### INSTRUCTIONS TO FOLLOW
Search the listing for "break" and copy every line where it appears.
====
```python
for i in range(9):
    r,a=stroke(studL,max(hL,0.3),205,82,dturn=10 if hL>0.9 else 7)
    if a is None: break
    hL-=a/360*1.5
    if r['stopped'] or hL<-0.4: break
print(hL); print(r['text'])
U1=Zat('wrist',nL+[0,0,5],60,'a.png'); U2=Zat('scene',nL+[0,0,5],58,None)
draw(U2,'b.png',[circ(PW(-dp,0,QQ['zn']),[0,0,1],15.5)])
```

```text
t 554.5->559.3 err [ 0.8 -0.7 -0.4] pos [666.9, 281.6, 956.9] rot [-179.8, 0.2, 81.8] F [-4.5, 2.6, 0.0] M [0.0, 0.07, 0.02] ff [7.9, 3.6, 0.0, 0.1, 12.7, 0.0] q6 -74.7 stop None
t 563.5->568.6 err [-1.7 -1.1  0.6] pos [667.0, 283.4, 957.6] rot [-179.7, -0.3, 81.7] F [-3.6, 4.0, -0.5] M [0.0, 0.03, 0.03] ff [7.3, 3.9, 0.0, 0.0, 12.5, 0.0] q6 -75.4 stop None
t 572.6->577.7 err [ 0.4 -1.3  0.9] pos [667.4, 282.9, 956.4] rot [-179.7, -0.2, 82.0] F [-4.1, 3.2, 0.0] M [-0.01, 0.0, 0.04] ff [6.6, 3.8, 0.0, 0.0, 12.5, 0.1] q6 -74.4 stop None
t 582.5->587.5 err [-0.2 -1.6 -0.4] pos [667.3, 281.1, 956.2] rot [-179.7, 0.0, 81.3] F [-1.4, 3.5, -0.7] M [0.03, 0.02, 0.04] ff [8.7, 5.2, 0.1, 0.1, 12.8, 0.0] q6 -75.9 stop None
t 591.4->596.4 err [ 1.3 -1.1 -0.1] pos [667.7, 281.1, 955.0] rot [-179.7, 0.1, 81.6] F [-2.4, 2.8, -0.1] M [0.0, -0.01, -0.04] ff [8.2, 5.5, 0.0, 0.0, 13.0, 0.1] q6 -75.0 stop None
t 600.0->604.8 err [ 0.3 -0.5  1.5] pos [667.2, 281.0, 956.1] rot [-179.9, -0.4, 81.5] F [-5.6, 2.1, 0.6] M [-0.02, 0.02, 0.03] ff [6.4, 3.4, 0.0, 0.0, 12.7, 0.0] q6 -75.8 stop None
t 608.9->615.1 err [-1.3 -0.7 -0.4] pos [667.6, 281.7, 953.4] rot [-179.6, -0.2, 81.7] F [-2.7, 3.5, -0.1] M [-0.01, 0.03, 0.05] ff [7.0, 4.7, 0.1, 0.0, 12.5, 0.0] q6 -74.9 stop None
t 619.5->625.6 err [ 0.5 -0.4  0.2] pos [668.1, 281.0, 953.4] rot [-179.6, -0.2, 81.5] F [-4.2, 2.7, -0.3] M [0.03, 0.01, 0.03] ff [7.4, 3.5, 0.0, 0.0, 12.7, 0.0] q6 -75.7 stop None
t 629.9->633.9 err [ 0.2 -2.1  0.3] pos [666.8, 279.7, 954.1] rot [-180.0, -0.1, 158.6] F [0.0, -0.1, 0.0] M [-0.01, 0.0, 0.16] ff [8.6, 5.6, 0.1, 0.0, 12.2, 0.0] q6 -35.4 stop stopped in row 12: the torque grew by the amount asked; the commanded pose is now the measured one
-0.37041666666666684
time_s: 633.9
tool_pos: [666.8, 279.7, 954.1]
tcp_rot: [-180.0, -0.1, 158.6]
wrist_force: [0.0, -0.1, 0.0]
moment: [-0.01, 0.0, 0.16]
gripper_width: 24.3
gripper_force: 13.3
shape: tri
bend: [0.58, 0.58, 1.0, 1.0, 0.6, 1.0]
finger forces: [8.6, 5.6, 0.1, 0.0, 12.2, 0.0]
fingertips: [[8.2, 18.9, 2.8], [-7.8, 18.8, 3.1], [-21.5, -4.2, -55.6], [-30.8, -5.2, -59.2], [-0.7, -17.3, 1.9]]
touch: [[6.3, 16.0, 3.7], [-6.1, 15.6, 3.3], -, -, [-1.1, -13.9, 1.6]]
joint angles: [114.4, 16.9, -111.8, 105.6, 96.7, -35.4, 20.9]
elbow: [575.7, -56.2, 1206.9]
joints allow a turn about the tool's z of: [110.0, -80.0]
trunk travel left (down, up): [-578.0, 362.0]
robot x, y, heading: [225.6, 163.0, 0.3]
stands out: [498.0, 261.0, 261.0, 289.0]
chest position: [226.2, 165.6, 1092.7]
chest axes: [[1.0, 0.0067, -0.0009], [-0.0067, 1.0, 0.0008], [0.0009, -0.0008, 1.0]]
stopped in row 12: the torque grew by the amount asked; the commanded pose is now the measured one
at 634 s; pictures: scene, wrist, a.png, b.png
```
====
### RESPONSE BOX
    if a is None: break
    if r['stopped'] or hL<-0.4: break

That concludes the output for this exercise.